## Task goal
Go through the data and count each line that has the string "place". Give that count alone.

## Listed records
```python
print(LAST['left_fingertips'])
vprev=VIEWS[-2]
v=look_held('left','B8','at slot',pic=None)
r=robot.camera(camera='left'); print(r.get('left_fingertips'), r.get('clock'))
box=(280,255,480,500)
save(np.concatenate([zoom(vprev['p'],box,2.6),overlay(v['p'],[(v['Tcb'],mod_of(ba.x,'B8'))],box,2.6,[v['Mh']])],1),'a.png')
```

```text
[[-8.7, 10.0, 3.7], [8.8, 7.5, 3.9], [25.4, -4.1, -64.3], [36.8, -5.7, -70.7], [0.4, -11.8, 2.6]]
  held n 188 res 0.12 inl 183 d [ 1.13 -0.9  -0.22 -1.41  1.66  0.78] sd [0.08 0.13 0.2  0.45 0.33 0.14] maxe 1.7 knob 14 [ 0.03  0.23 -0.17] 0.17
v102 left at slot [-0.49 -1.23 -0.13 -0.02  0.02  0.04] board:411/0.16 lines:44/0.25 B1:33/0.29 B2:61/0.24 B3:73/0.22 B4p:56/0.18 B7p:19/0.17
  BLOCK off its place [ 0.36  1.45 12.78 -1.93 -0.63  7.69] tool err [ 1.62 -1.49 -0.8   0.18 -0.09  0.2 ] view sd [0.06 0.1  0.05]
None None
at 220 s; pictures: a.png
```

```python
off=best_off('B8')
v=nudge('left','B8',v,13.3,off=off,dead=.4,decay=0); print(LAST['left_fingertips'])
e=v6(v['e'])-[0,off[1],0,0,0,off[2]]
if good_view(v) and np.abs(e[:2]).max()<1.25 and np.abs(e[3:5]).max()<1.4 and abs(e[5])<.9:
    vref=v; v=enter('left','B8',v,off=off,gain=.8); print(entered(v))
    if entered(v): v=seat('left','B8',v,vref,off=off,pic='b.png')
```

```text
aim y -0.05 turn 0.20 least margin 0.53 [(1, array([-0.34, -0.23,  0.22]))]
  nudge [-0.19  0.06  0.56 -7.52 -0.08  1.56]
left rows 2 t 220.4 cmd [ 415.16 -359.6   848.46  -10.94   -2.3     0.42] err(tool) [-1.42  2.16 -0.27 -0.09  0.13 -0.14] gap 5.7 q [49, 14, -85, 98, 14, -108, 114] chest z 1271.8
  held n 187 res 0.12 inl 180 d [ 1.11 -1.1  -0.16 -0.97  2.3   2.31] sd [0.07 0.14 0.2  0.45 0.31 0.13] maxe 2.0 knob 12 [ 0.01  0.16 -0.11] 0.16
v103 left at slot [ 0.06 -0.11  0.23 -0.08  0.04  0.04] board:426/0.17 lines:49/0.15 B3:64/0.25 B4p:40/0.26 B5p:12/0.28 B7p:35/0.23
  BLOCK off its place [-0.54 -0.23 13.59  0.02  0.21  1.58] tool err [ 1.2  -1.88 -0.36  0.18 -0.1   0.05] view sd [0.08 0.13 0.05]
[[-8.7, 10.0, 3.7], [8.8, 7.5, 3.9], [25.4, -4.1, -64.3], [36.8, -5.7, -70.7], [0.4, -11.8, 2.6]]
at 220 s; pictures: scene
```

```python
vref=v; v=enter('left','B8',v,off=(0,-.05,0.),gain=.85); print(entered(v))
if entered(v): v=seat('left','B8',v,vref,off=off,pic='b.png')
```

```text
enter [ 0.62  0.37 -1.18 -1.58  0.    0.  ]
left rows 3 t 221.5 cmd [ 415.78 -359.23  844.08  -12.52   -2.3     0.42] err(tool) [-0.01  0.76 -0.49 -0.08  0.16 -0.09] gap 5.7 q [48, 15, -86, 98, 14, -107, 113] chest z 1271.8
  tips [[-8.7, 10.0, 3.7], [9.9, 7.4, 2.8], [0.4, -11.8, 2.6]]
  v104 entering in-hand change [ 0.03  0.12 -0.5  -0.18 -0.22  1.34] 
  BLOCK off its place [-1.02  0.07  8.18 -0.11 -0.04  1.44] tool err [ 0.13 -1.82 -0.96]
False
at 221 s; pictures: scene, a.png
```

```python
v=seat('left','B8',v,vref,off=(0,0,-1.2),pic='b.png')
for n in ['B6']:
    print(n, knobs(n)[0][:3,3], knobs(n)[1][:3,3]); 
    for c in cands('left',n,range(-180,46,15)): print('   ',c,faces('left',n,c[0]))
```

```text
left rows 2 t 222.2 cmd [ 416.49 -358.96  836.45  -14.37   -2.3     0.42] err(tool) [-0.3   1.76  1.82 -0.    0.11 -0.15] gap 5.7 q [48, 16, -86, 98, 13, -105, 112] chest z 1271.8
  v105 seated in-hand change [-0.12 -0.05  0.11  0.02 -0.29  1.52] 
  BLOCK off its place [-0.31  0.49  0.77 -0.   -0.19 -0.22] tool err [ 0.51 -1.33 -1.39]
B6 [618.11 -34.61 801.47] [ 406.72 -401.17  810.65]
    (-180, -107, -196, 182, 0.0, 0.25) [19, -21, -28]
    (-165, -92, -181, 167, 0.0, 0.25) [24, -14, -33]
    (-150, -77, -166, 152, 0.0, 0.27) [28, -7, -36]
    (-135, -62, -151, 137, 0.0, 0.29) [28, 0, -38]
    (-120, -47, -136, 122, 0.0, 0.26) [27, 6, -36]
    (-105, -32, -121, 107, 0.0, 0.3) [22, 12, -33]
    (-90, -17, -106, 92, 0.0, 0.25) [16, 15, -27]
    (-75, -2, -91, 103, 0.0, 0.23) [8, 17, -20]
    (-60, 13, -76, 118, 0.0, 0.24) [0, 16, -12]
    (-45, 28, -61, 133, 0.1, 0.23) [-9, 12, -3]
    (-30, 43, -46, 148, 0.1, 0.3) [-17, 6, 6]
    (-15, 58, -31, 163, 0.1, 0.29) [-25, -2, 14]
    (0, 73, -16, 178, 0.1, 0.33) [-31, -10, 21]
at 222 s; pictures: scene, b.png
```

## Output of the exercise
4